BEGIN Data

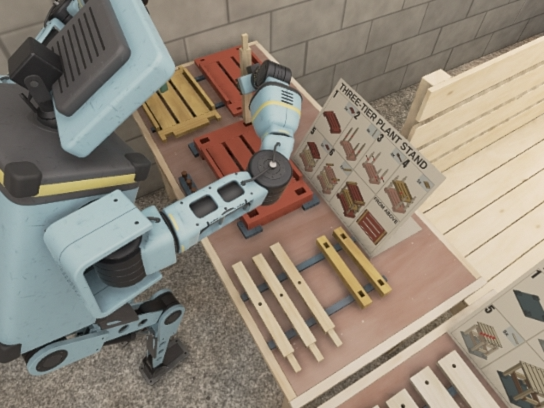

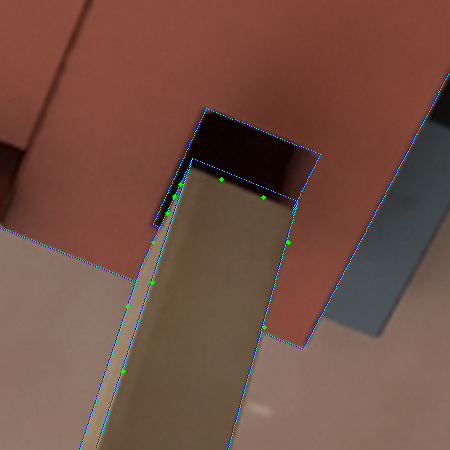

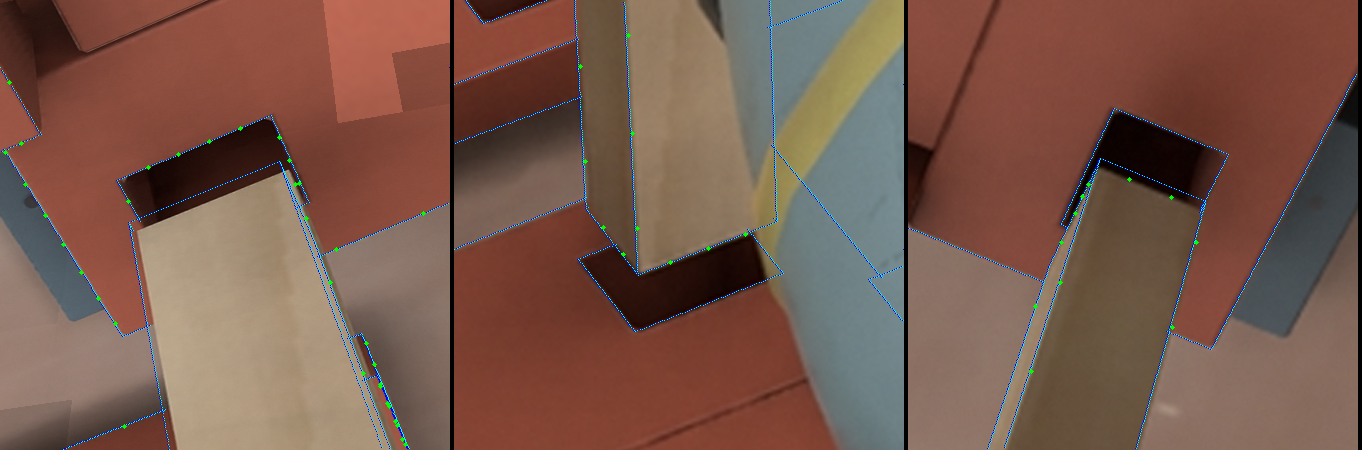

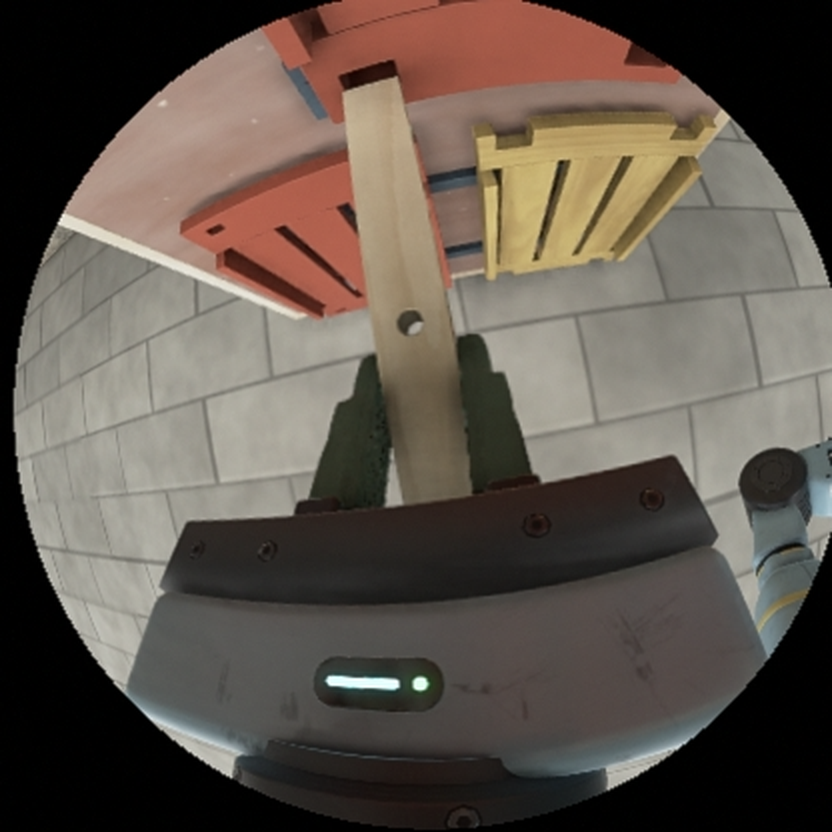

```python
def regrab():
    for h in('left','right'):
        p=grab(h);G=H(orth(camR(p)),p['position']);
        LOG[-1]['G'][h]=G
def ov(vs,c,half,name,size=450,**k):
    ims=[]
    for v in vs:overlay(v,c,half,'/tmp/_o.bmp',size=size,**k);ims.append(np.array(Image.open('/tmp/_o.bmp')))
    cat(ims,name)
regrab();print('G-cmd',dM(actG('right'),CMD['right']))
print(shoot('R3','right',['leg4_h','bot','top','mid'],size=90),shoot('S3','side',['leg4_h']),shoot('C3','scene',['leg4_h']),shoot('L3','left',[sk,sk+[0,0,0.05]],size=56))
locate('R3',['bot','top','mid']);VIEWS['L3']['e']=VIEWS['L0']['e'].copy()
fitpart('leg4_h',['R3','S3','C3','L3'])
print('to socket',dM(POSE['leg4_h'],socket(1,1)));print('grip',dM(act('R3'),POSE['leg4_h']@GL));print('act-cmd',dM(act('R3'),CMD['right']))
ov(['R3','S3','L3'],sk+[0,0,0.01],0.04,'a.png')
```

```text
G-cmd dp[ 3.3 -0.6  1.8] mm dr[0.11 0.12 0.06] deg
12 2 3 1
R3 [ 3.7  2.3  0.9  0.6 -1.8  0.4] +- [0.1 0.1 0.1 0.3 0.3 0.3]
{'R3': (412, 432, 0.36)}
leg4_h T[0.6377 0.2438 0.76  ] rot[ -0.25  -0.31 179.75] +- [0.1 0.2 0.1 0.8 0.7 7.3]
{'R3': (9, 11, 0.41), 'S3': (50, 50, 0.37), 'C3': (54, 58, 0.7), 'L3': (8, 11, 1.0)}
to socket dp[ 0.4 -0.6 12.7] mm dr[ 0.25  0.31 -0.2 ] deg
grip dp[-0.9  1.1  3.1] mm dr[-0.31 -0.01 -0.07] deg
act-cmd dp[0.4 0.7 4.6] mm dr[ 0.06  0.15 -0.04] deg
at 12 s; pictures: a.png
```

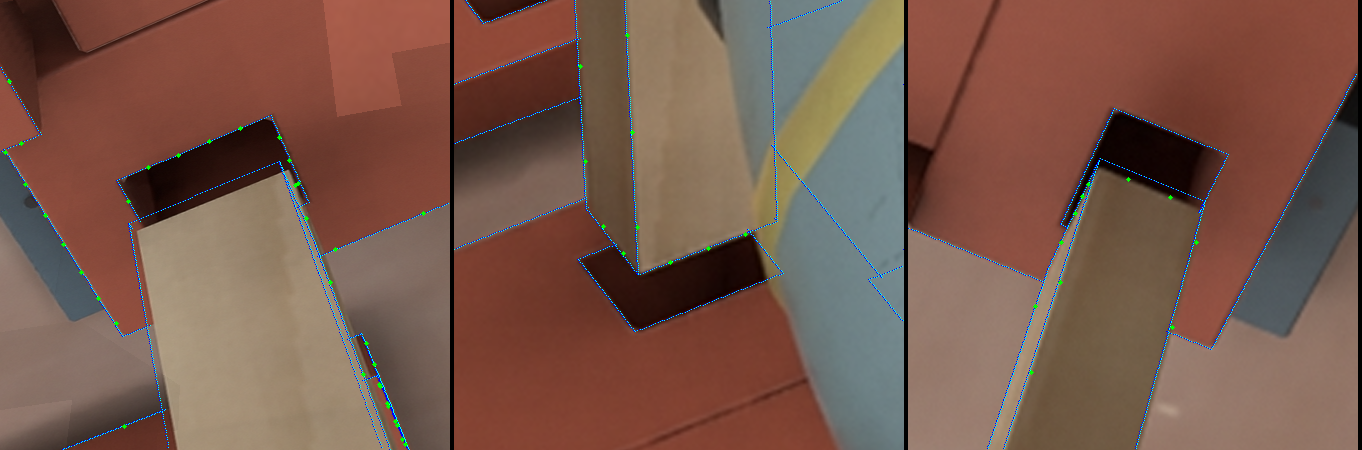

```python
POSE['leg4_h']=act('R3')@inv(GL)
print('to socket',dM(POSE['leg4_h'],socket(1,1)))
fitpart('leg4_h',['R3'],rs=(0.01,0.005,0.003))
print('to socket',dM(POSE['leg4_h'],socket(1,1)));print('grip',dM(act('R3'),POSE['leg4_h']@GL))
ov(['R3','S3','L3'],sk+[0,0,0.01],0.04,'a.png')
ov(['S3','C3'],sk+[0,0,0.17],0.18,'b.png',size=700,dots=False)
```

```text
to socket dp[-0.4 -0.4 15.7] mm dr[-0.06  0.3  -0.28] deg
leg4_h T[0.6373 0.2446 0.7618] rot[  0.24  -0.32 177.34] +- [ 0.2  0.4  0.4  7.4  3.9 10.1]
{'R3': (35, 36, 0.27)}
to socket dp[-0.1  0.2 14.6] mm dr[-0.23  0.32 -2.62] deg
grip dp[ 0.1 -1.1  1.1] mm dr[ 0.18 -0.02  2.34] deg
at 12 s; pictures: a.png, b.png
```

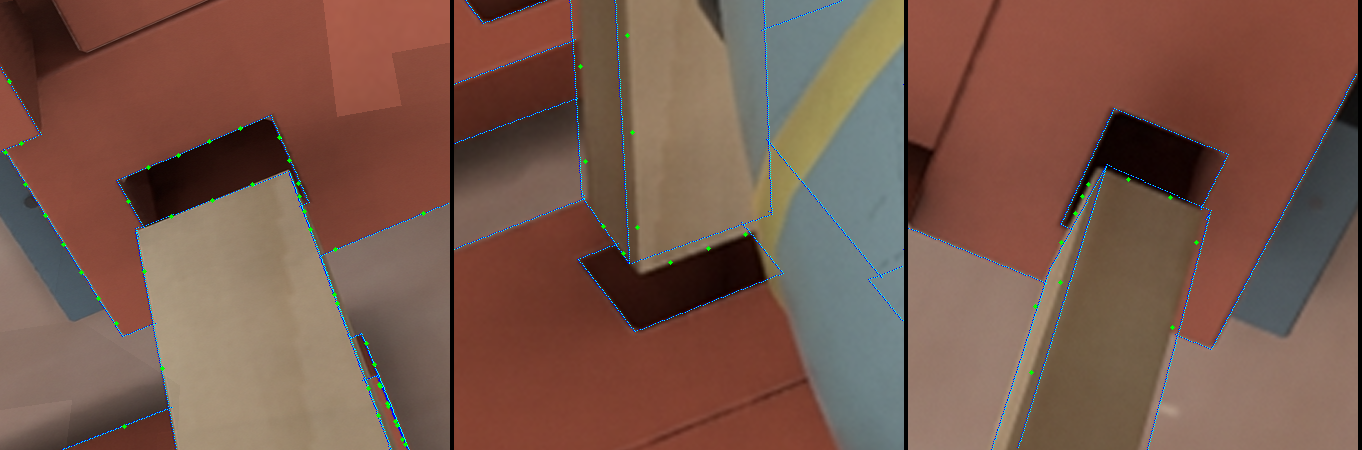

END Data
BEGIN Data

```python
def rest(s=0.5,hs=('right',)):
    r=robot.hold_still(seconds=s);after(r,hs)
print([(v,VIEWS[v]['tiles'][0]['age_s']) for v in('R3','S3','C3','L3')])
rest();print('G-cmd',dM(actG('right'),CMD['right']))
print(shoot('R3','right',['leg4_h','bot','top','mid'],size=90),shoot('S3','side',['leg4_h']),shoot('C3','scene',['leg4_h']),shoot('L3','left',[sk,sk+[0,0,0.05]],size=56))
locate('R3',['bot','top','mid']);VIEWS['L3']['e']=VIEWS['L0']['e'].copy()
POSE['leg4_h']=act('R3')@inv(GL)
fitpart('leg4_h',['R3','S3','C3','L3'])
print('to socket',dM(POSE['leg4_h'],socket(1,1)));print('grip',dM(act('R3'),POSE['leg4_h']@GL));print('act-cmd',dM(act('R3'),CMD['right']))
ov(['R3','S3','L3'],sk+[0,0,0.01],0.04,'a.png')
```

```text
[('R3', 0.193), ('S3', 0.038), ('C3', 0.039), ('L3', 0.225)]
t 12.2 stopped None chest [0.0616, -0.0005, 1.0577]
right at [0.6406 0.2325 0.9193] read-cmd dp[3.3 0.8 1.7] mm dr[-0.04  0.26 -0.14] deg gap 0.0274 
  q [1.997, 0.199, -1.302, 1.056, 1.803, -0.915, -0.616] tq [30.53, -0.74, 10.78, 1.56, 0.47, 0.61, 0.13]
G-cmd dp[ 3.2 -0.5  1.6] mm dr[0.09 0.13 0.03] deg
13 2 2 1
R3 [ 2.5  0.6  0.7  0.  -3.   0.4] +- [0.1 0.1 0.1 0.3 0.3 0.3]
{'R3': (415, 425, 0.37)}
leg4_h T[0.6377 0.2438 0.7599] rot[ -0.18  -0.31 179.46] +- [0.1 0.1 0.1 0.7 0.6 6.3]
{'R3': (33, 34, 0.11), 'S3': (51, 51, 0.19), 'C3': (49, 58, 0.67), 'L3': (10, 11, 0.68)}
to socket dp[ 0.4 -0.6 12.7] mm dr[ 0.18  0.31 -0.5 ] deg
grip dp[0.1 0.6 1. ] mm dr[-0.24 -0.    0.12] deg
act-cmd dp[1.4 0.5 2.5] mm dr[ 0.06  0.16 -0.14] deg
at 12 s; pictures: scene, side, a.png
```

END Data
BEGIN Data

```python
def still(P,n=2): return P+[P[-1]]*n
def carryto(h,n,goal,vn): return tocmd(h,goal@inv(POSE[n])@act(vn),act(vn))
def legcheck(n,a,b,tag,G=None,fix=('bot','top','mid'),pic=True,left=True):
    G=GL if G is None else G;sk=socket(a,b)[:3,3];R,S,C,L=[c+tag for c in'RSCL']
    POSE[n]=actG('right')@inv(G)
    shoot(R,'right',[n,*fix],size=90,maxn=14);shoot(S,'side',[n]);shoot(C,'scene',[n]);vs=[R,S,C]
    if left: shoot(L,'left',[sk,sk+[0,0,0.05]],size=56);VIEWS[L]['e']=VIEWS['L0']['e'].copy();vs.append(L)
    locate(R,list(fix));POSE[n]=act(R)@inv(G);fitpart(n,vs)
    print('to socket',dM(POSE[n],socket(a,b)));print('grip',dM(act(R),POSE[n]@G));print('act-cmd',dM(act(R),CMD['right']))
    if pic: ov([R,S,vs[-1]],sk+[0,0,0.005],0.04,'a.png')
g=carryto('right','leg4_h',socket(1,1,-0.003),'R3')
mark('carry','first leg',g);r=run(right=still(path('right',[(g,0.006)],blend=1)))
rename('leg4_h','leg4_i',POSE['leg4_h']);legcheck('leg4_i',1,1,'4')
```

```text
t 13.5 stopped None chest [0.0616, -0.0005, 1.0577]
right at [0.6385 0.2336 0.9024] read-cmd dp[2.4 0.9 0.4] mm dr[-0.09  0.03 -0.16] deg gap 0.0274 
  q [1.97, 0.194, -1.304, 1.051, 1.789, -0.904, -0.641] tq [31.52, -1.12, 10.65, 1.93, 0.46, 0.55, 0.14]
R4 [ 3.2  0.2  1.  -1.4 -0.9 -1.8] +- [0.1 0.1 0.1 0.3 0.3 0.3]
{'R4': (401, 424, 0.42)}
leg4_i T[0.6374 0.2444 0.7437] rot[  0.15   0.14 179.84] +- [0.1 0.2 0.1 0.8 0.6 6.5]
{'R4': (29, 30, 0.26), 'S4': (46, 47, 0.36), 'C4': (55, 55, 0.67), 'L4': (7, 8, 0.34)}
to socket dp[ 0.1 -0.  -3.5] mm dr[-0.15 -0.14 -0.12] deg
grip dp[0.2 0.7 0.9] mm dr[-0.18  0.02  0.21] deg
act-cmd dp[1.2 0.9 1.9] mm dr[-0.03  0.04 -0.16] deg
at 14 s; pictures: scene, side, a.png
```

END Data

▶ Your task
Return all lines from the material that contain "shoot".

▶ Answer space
print(shoot('R3','right',['leg4_h','bot','top','mid'],size=90),shoot('S3','side',['leg4_h']),shoot('C3','scene',['leg4_h']),shoot('L3','left',[sk,sk+[0,0,0.05]],size=56))
print(shoot('R3','right',['leg4_h','bot','top','mid'],size=90),shoot('S3','side',['leg4_h']),shoot('C3','scene',['leg4_h']),shoot('L3','left',[sk,sk+[0,0,0.05]],size=56))
    shoot(R,'right',[n,*fix],size=90,maxn=14);shoot(S,'side',[n]);shoot(C,'scene',[n]);vs=[R,S,C]
    if left: shoot(L,'left',[sk,sk+[0,0,0.05]],size=56);VIEWS[L]['e']=VIEWS['L0']['e'].copy();vs.append(L)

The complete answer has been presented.